In telling this story the book therefore becomes an account of the liberal (and Liberal) political tradition in Australia, and its clashes with conservatism and utopian socialism. Liberalism’s achievements were the establishment of liberal democratic institutions of government, a humani­tarian and reformist culture, and a nation that, alone in the world, spans a whole continent. The most important outcome of this history is a country in which people could find opportunities to realise their dreams.

Much Australian history writing since World War II has been focused not on the main story within which all others have meaning but on selective aspects of our national story. It is significant that the liberal project and liberalism, despite its vast significance for the Australian story, received almost no mention in the Australian National Curriculum initiated by the Rudd government. If such a curriculum is implemented, there will continue to be a substantial loss of national memory about some of the most significant ideas, debates, people, organisations, events and developments that have produced our liberal democracy.

The “liberal project” is not a program, nor is it the exclusive possession of the side of politics that for some 180 years has called itself “Liberal”. Involvement in the project extends across the major political parties, because the demand to control one’s own life and realise one’s own goals is deeply embedded in the Australian culture, and probably in the human psyche itself.
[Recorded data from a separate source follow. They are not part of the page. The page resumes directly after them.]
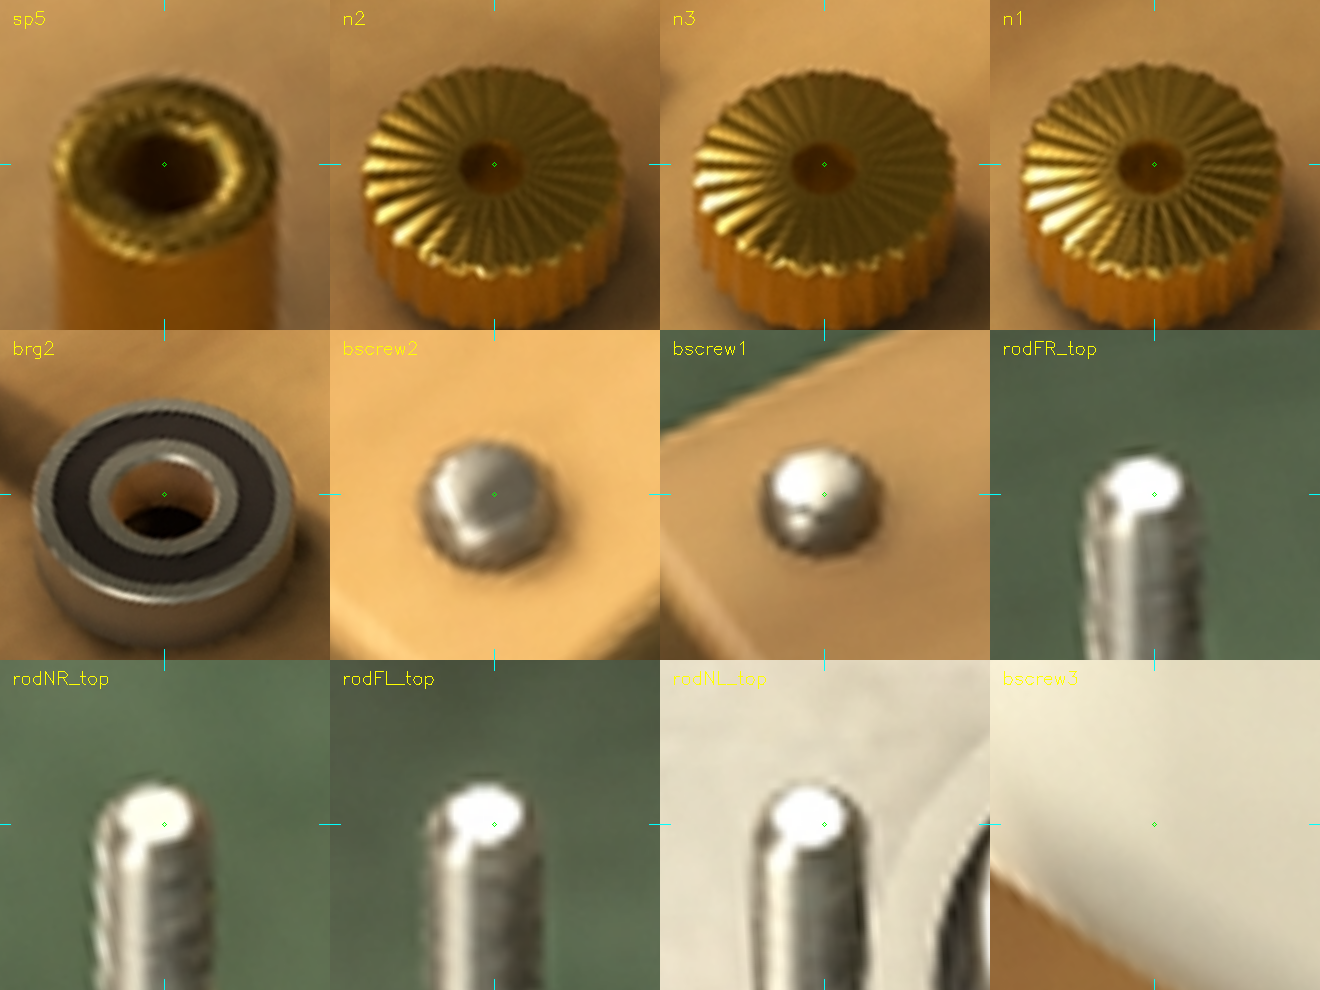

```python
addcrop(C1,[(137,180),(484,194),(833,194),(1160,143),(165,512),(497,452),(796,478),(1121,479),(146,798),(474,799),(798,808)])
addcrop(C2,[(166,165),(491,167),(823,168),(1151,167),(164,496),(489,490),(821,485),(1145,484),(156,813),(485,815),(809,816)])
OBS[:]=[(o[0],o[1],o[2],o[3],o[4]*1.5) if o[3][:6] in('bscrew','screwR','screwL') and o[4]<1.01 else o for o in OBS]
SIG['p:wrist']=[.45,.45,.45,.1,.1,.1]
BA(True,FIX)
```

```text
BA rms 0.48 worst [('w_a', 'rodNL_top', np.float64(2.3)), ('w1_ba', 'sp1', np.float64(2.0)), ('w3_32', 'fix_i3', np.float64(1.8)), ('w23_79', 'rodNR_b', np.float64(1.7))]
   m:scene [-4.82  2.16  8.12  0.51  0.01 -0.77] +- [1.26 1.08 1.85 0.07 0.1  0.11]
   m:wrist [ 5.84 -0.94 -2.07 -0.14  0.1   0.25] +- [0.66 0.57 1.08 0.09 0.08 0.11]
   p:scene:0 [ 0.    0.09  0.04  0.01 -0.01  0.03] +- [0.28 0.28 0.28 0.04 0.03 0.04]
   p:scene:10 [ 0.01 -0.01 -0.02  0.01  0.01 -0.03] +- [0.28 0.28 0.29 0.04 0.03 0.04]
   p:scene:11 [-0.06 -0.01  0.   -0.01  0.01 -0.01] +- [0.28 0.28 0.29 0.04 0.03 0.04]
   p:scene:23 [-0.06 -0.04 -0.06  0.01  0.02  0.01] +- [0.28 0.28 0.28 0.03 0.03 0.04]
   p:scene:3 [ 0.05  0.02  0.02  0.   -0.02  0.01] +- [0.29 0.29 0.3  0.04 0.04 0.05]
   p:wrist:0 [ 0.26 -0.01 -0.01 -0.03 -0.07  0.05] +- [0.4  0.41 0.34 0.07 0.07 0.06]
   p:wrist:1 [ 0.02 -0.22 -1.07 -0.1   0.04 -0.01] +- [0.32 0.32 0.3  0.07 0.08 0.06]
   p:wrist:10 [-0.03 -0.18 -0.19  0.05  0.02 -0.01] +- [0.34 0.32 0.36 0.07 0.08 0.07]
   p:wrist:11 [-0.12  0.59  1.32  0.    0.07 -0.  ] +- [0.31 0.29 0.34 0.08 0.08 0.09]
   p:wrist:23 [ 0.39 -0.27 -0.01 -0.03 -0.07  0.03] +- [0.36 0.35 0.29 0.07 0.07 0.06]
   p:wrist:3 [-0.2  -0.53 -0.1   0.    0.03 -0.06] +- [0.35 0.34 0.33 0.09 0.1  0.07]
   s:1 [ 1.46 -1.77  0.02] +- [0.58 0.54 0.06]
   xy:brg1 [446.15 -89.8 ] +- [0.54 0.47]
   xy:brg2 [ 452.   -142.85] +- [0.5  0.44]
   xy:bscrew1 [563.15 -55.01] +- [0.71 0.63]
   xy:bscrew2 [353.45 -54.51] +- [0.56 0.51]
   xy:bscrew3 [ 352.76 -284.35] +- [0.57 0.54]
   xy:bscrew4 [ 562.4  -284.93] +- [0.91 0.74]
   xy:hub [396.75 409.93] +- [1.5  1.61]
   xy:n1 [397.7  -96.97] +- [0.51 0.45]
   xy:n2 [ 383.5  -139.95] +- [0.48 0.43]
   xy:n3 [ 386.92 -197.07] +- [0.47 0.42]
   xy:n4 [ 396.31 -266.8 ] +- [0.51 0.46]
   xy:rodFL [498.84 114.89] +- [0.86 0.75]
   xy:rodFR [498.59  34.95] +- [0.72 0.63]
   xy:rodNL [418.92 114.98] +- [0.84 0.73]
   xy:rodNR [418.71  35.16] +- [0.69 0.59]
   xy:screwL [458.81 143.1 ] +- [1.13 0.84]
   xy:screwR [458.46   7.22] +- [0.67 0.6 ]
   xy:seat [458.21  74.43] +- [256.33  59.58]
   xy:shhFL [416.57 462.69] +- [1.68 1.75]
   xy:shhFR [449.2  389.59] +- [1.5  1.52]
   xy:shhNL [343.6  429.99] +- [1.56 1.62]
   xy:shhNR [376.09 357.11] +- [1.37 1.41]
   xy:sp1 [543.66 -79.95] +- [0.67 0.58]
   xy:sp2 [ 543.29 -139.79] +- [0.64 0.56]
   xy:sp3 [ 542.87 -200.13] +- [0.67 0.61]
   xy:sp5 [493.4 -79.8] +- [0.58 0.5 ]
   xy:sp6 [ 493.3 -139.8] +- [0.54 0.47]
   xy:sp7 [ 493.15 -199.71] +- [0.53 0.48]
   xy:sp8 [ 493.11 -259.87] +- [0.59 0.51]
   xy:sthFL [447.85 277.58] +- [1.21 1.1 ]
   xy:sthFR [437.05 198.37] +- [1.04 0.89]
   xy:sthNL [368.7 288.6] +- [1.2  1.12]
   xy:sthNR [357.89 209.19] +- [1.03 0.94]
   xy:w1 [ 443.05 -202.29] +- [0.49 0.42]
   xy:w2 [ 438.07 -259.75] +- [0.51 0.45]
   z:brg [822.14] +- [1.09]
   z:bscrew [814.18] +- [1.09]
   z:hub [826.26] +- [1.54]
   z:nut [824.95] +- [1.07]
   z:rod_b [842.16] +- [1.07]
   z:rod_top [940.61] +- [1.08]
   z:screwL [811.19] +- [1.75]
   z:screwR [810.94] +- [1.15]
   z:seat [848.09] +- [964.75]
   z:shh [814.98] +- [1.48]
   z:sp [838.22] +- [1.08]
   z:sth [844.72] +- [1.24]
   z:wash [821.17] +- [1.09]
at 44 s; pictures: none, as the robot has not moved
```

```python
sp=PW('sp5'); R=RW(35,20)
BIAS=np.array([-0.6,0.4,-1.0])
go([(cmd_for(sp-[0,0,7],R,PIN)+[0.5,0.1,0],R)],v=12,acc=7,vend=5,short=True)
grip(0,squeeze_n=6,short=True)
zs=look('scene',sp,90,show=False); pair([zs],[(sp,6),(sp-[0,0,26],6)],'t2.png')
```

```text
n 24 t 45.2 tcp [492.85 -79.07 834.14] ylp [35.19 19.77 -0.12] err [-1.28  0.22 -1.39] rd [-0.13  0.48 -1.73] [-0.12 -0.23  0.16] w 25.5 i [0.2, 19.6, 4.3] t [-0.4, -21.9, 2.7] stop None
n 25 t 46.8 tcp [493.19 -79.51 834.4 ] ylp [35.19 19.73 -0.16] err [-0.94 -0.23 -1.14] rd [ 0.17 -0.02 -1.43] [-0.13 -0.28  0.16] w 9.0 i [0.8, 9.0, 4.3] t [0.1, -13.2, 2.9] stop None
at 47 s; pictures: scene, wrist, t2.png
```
This book is in a sense a ­biography of liberalism in Australia, and if one accepts that politics is a battle of ideas, the question arises: where do the ideas in the main political debates come from? Political debate in Australia has never been isolated from debates elsewhere in the English-speaking world, and beyond. The principal thinkers, philosophers or theorists (including economists, lawyers, political scientists and historians) whose ideas have been influential in political debates in Australia have lived in England, America or Europe, as well as in Australia. Consequently, it is not possible to give an account of Australian liberalism without treating it as one expression of a tradition of thought that exists throughout the West. An Australian history that is not set in its international context is incomprehensible, and in no case is this truer than in a history of ideas and their influence.

David Kemp is a former cabinet minister in the Howard government and a professor and vice-chancellor’s fellow at the University of Melbourne.